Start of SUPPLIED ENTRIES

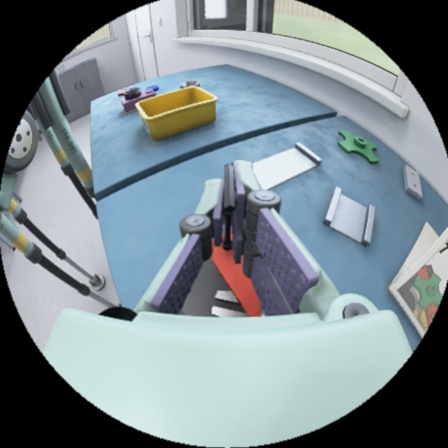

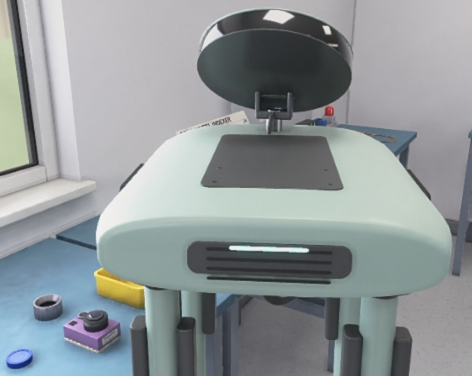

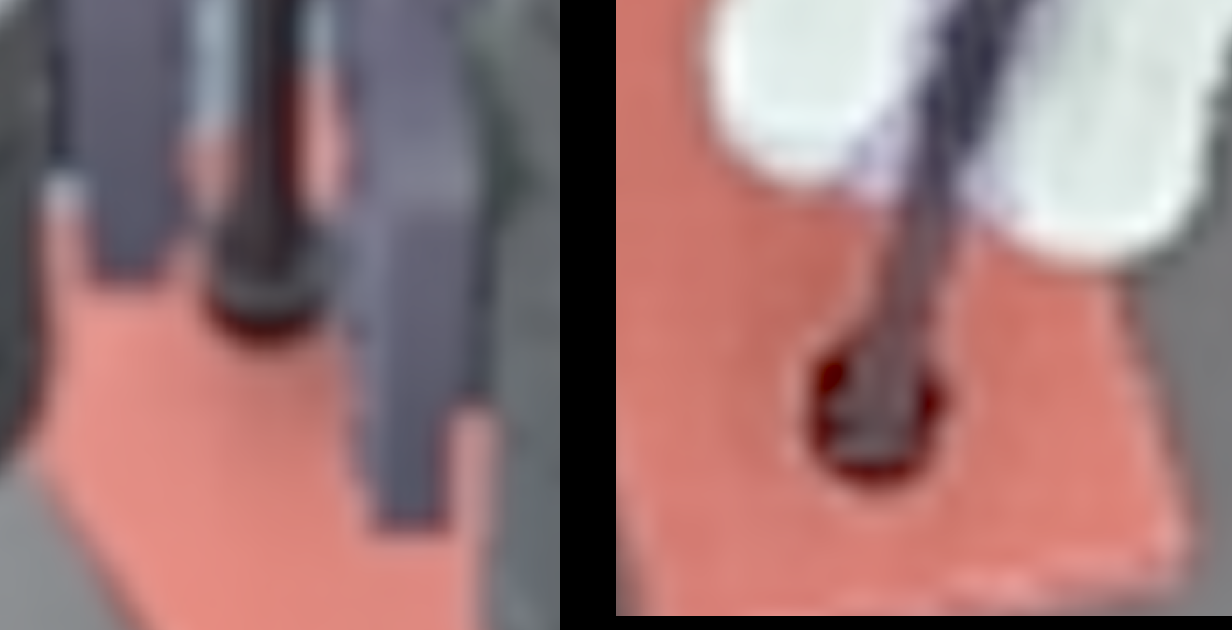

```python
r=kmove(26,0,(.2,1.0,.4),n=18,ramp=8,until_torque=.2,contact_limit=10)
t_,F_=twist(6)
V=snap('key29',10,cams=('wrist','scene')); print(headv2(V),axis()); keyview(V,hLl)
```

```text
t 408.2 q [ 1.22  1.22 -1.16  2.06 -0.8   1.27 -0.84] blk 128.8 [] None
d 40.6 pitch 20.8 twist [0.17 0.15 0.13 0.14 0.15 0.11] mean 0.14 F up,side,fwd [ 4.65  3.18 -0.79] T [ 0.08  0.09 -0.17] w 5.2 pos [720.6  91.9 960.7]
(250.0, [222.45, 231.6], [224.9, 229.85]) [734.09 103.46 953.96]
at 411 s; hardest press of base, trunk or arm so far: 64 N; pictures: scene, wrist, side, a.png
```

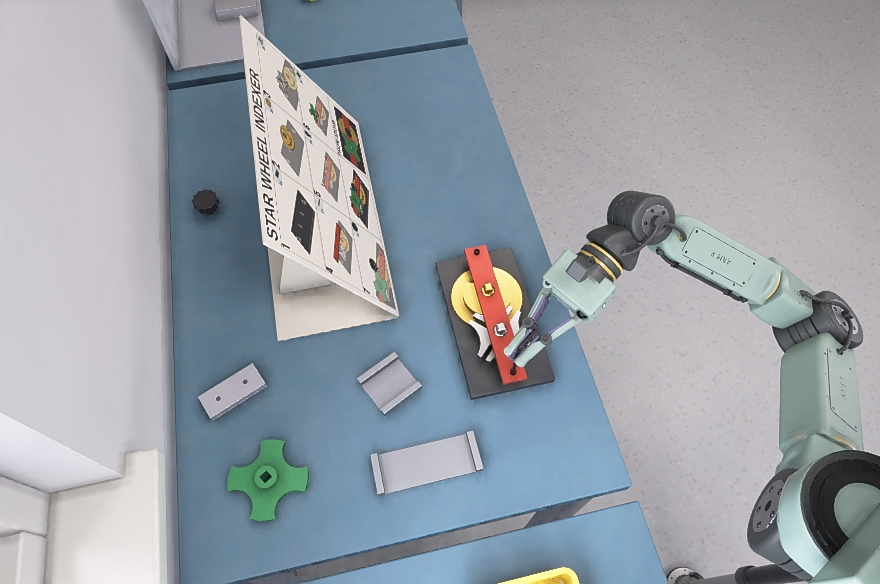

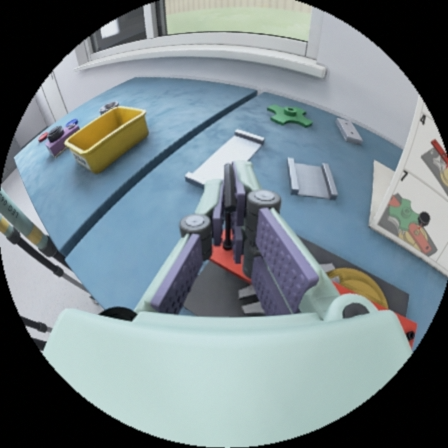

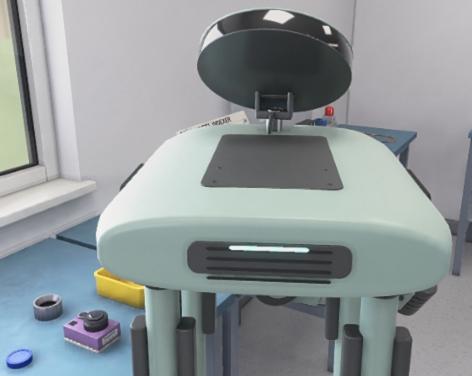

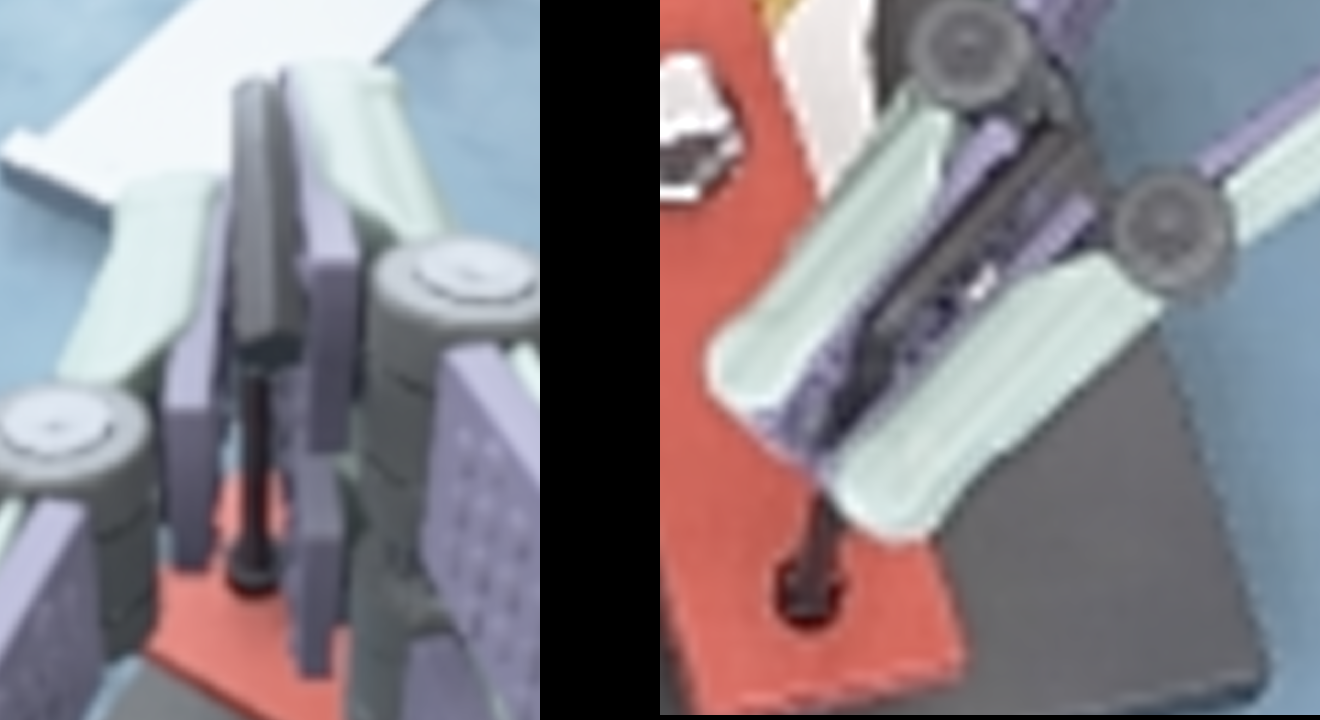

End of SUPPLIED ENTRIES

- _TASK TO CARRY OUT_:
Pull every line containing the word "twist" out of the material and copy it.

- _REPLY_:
t_,F_=twist(6)
d 40.6 pitch 20.8 twist [0.17 0.15 0.13 0.14 0.15 0.11] mean 0.14 F up,side,fwd [ 4.65  3.18 -0.79] T [ 0.08  0.09 -0.17] w 5.2 pos [720.6  91.9 960.7]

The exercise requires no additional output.